(2025, USA, 149')
In a world traversed by light and darkness, a man defies nature to create the unnatural. The Creature is born, and with it, a tragedy. Guillermo del Toro reinterprets Mary Shelley’s masterpiece with the tragic grace of a Miltonian parable: the focus shifts from the act of creation to the tormented existence of its result. Far from conventional adaptations, the film weaves myth and spirituality, horror and compassion, questioning what makes us human. A story about the pain of being created and the abyss between love and rejection, accompanied by Alexandre Desplat’s score, adding a layer of poignant lyricism.
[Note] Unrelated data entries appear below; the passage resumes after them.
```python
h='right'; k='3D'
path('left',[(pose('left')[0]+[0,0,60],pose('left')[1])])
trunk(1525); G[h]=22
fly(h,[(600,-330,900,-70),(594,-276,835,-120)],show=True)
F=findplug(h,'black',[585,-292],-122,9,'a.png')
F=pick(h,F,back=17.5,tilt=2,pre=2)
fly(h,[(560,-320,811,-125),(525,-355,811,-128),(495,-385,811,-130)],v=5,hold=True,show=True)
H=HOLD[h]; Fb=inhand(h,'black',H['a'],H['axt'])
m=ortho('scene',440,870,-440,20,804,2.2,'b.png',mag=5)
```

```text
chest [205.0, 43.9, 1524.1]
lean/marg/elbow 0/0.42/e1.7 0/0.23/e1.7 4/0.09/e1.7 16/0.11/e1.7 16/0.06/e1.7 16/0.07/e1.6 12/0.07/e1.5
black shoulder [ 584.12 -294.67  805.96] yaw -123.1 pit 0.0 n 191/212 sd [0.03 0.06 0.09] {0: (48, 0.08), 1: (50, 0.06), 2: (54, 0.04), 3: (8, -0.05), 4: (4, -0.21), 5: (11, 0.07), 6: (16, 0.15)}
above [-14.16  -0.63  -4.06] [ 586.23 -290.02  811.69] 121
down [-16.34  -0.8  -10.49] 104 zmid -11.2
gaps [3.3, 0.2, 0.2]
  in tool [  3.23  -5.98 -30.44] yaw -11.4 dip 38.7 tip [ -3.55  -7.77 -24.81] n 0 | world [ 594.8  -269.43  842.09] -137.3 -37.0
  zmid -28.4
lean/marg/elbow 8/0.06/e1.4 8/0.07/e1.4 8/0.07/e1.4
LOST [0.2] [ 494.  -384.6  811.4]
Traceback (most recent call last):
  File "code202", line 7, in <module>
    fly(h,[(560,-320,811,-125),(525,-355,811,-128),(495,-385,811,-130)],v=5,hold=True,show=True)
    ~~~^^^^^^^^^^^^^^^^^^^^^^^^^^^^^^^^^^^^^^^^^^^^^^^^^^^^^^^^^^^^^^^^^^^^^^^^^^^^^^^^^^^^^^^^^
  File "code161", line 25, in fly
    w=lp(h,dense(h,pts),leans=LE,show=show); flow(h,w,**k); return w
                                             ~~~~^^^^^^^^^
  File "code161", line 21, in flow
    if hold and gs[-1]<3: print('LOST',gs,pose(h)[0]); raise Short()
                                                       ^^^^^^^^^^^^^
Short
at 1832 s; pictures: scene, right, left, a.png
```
Guillermo del Toro (Guadalajara, Mexico, 1964) is one of the most imaginative and recognizable directors in contemporary cinema. His style, a blend of horror, fairy tale, and political allegory, has redefined the boundaries of fantasy. After his debut with Cronos (1993), a Cannes award-winning cult film, he directed Mimic (1997), The Devil’s Backbone (2001), and Pan’s Labyrinth (2006), which won three Oscars and a Cannes award for production design. With The Shape of Water (2017), he won the Golden Lion in Venice and four Oscars, including Best Picture and Best Director. Del Toro returned to Venice in 2018 as Jury President. His later works include Nightmare Alley (2021) and Pinocchio (2022), a stop-motion reinterpretation of the Italian classic, which went on to win an Oscar for Best Animated Feature. A prolific creator and refined world-builder, del Toro has pursued his deeply personal Frankenstein project for over two decades.